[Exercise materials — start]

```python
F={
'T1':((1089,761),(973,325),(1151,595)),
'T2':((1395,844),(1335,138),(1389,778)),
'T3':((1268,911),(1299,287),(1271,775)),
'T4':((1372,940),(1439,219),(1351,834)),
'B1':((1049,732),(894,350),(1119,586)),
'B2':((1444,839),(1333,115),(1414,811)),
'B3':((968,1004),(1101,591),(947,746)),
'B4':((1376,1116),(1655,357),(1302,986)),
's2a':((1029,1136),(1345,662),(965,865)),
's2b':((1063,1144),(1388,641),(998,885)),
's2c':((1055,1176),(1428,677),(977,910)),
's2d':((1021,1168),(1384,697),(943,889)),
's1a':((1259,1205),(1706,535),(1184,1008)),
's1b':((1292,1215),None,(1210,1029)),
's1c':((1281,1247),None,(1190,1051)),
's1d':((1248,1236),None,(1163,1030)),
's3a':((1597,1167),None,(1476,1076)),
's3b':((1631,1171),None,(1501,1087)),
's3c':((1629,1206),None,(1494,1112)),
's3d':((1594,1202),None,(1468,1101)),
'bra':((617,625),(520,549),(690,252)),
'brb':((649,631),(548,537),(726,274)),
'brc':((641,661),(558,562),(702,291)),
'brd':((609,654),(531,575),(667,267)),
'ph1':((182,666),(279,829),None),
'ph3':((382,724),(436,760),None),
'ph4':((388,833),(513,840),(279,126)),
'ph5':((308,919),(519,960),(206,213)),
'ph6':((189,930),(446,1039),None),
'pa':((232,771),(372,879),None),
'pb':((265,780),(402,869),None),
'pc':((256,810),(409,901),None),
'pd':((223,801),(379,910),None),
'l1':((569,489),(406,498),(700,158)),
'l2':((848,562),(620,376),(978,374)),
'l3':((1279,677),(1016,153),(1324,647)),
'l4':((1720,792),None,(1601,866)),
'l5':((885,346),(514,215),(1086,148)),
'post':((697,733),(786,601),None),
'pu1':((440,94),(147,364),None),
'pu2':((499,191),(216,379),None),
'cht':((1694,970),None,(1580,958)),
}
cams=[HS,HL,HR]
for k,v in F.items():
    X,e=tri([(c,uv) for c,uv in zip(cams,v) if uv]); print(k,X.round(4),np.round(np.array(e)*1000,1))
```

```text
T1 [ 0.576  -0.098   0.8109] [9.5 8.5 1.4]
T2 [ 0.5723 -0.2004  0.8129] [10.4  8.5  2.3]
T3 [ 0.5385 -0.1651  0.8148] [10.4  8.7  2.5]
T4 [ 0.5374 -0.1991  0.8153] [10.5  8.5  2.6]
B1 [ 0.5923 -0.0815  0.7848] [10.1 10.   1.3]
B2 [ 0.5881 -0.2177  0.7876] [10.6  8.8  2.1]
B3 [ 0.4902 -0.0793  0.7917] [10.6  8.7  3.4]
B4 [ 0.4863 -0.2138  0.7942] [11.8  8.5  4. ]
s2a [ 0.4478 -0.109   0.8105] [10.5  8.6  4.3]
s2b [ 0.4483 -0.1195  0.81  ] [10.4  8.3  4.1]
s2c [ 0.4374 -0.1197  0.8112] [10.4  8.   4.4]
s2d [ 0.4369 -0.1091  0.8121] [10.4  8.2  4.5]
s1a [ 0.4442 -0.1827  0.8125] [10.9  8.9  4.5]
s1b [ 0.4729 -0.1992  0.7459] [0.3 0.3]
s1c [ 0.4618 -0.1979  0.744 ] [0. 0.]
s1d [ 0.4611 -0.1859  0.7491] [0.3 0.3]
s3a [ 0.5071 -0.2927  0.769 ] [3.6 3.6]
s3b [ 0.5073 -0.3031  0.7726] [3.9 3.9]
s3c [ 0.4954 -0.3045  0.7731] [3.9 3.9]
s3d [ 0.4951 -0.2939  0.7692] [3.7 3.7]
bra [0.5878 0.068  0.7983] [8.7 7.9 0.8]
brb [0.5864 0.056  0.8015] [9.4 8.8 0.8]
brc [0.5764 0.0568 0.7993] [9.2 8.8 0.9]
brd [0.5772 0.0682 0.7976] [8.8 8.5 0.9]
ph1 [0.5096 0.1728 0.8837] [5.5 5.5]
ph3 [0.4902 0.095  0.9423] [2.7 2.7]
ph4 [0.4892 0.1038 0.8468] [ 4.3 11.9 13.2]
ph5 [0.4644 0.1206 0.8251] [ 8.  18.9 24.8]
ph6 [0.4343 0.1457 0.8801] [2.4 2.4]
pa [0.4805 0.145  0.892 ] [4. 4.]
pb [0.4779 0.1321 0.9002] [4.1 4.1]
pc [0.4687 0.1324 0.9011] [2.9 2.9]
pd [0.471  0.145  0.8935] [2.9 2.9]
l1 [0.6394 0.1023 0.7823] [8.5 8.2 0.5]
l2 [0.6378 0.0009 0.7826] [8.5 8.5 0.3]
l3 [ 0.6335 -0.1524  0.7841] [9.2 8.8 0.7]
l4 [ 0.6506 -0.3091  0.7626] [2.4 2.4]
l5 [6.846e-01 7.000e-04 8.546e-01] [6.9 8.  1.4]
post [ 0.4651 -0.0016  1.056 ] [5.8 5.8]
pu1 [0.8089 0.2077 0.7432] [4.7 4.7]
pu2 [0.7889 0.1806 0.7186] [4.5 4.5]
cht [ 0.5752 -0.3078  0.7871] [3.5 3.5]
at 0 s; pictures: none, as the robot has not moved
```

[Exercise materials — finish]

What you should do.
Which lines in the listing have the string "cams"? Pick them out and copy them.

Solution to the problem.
cams=[HS,HL,HR]
    X,e=tri([(c,uv) for c,uv in zip(cams,v) if uv]); print(k,X.round(4),np.round(np.array(e)*1000,1))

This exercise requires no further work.